Media Contact: Janelle Brown, News Services, (208) 426-1790, jbrown2@boisestate.edu

 

 

International Wildlife Film Festival Synopsis

The Flicks, 646 Fulton Street

 

Children’s Matinee selections

4:30 p.m. Wednesday, Jan. 26, and Thursday, Jan. 27

Fast Food: A Predator’s World

This film seeks to educate children about the interrelated systems of predators and their prey. The program explains the important relationship between the two, how the health of one group can dramatically affect the health of another along with the surrounding environment.

 

Fantastic Creatures: The Sea Horse

This is a short children’s film on a strange fish that doesn’t look like a fish at all. The sea horse — a tiny, delicate animal — protects itself with a bizarre armor. It feeds on shrimp and courts its lovers by performing a most elegant mating dance. But the most amazing aspect of its behavior is that the male carries the young. This film sheds light on the sea horse’s mysterious life in the deep.

 

Bearly Alike

This film parallels a day in the life of the Alaska brown bear with a day in the life of a young man named George. Watch George and the bears wake up in the morning … and fall right back to sleep. Watch George protect his sandwich from a dog, while the bears protect fish from a wolf. This light-hearted behavioral comparison was designed to help children discover similarities and differences between humans and animals.

 

Also showing: Stories from the Seventh Fire, Alaska’s Coolest Animals

 

Wednesday, Jan. 26

7 p.m. and 9:15 p.m.

 

Tears of Wood

The film moves us through the Indonesian rain forest and allows us to discover its amazing biodiversity. This habitat is threatened by the wood industry, which is fueled by our consumption of hardwood products. Using music and natural sound, Tears of Wood paints a dramatic picture of what we have and what it feels like to lose the world’s rain forests to rapid timber harvesting.

 

Natural World: Dune

Africa’s Namib Desert is a world in motion. Swept ashore by mighty winds, tides of sand are pushed from the battered fringes of the Atlantic Ocean on an epic journey across the bleak interior. This is the remarkable story of traveling sand and how it forms different dune structures, and their influence on communities of animals and plants.

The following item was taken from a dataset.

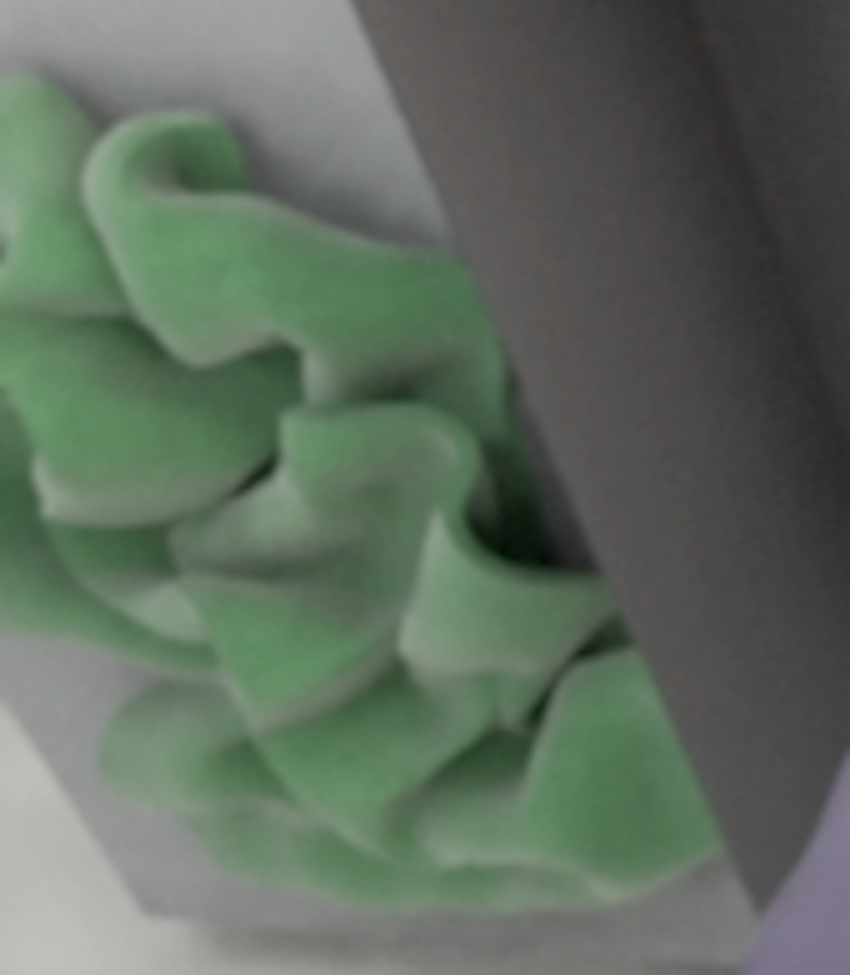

This spectacular 10,000-year journey is illustrated with thermal, time lapse and natural history imagery, combined with innovative graphics of marching dunes.

 

Also showing: Fast Food: A Predator’s World

 

Thursday, Jan. 27

7 p.m. and 9:15 p.m.

 

Saving the Quoll from the Cane Toad

This story was shot in the remote Northern Territory of Australia, home to many unique species of fauna, including the northern quoll, a little marsupial. The quoll is falling victim to an introduced predator, the cane toad. Albeit belatedly, the Northern Territory government in 2003 decided to relocate quolls to pristine islands to the north of Australia so that they could reproduce away from the relentless onslaught of the cane toad. The story tracks the collection of quolls from the Australian mainland, their journey to the remote English Company Islands, and their release into their new haven.

 

Who Killed Mary?

People in the small Alberta community of Hinton are still mourning the loss of a local resident. Mary was 7 years old, weighed over 200 kilograms, and everybody knew her. Mary was a grizzly bear. She was killed by a poacher’s bullet. But there are others who must share responsibility for her death.

 

Desert Heart

Australia is the driest inhabited continent on earth, but its huge desert center is no barren wasteland; it’s full of stunning landscapes and surprising wildlife. This is the land of strange lizards, wallabies that leap across sheer cliffs and ferocious little marsupials no larger than a matchbox. Huge flocks of nomadic budgerigars and mobs of giant red kangaroos flourish in a desert that is battered by unpredictable cycles of drought and flood. Here there are baking dunes but also rugged mountain ranges with lush oases and life-giving waterholes. There are even desert fish. Aboriginal people have lived here for 40,000 years, but the desert heart is so enigmatic that modern Australians are only just beginning to come to grips with it.